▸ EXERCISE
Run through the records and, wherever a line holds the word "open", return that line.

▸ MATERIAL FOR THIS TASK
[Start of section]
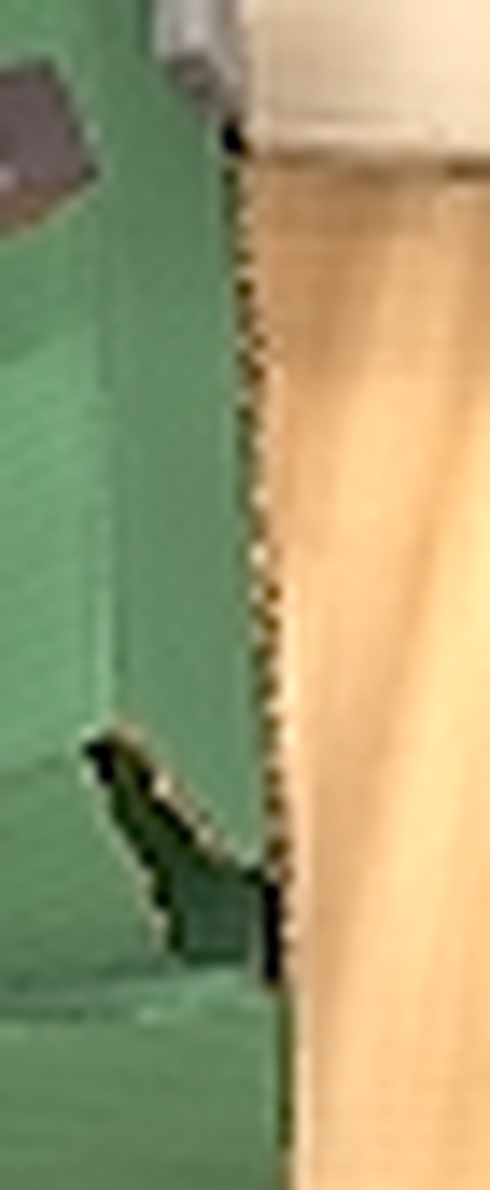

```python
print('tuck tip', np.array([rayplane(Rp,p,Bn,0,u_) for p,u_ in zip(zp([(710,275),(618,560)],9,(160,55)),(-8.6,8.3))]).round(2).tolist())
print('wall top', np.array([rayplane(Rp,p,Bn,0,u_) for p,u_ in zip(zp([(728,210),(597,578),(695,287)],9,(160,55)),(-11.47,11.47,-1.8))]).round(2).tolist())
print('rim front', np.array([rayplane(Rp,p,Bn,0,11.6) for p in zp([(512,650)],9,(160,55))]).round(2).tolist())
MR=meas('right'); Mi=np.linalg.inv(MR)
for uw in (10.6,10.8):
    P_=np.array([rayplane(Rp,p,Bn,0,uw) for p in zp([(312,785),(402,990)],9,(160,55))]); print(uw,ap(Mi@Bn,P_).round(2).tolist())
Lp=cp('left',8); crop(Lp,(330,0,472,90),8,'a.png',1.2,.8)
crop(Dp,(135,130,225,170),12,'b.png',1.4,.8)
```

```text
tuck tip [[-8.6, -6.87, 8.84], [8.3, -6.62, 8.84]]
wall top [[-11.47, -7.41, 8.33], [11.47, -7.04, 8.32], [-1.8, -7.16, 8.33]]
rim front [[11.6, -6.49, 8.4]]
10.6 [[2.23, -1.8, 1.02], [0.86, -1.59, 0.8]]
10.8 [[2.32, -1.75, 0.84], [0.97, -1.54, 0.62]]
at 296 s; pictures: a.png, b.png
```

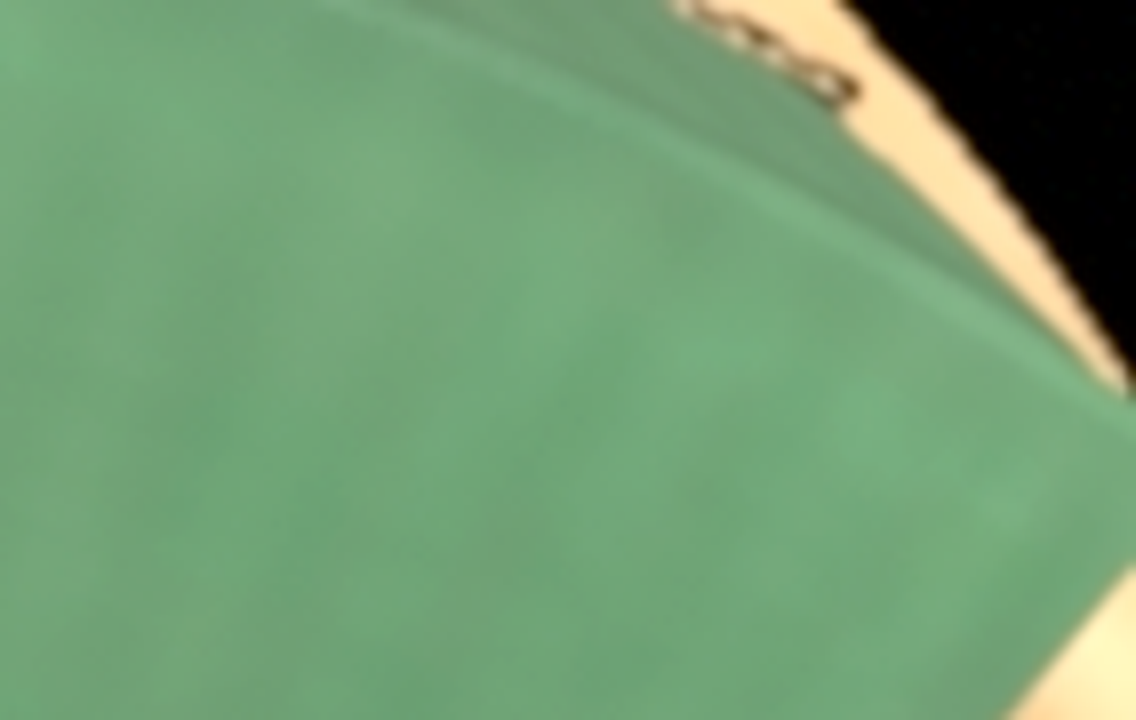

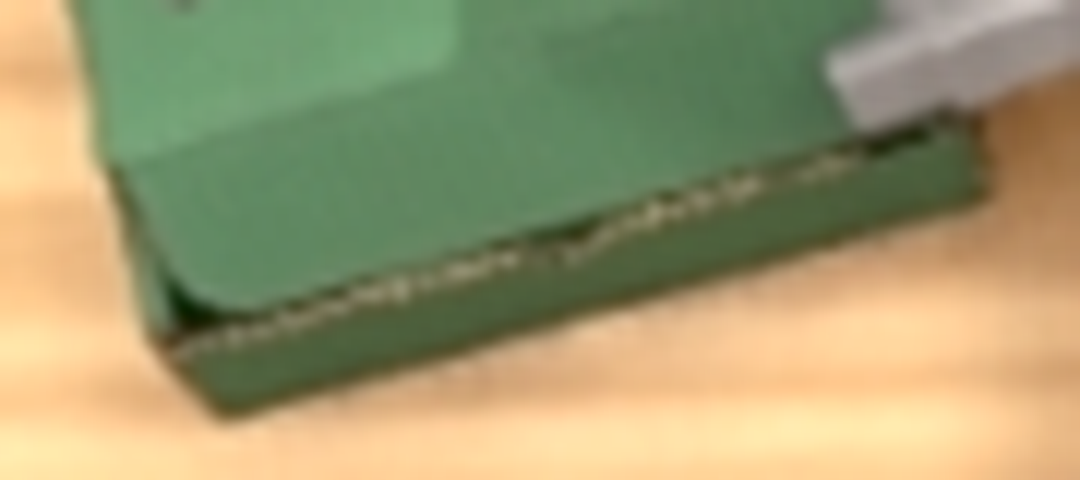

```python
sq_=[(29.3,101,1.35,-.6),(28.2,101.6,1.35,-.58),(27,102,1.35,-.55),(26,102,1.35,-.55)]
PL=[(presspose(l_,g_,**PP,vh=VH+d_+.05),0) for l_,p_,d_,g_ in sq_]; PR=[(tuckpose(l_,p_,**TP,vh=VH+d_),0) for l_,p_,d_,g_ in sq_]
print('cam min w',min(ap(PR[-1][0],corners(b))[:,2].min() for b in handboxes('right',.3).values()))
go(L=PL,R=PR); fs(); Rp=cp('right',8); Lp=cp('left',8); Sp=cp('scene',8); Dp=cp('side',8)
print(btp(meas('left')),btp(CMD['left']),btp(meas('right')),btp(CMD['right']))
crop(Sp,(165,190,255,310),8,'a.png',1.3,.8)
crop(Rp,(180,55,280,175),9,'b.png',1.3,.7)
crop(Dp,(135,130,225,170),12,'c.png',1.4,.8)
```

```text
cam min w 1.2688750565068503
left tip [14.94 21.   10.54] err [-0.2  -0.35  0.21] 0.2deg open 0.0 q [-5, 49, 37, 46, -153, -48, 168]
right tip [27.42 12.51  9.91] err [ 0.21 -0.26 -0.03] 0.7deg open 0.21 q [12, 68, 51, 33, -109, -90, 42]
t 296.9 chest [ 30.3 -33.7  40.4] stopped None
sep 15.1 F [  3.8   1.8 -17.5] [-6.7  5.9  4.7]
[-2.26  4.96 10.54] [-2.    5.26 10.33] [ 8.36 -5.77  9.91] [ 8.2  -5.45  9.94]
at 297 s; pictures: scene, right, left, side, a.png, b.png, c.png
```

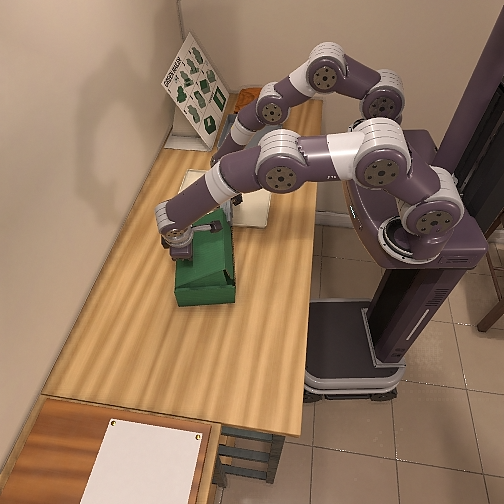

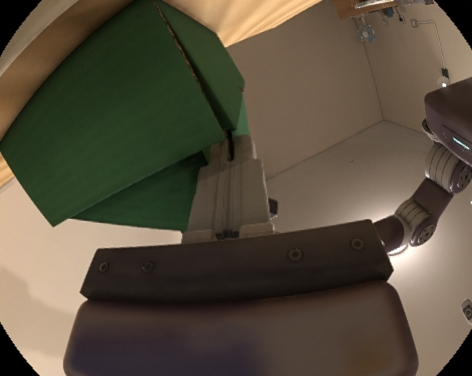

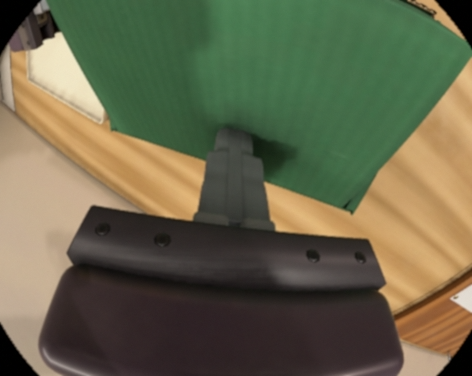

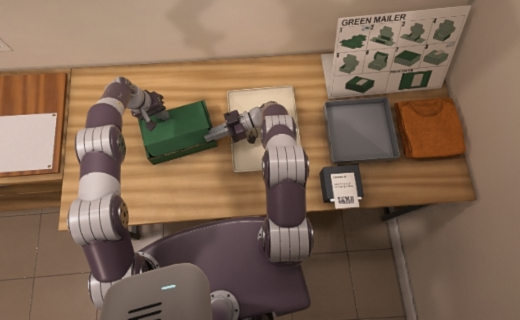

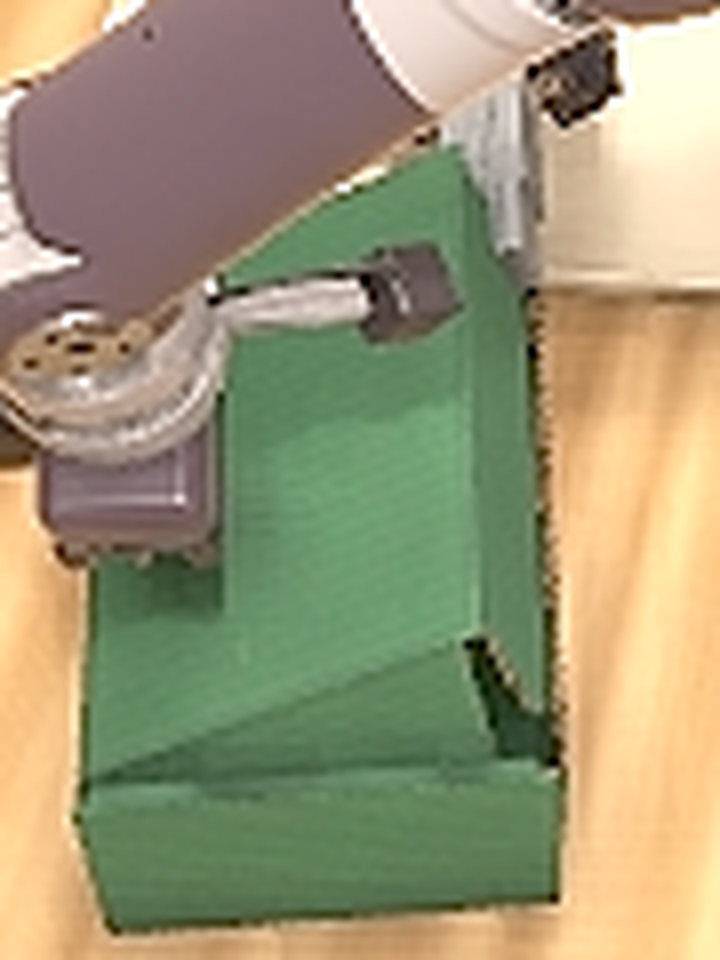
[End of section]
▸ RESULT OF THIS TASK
left tip [14.94 21.   10.54] err [-0.2  -0.35  0.21] 0.2deg open 0.0 q [-5, 49, 37, 46, -153, -48, 168]
right tip [27.42 12.51  9.91] err [ 0.21 -0.26 -0.03] 0.7deg open 0.21 q [12, 68, 51, 33, -109, -90, 42]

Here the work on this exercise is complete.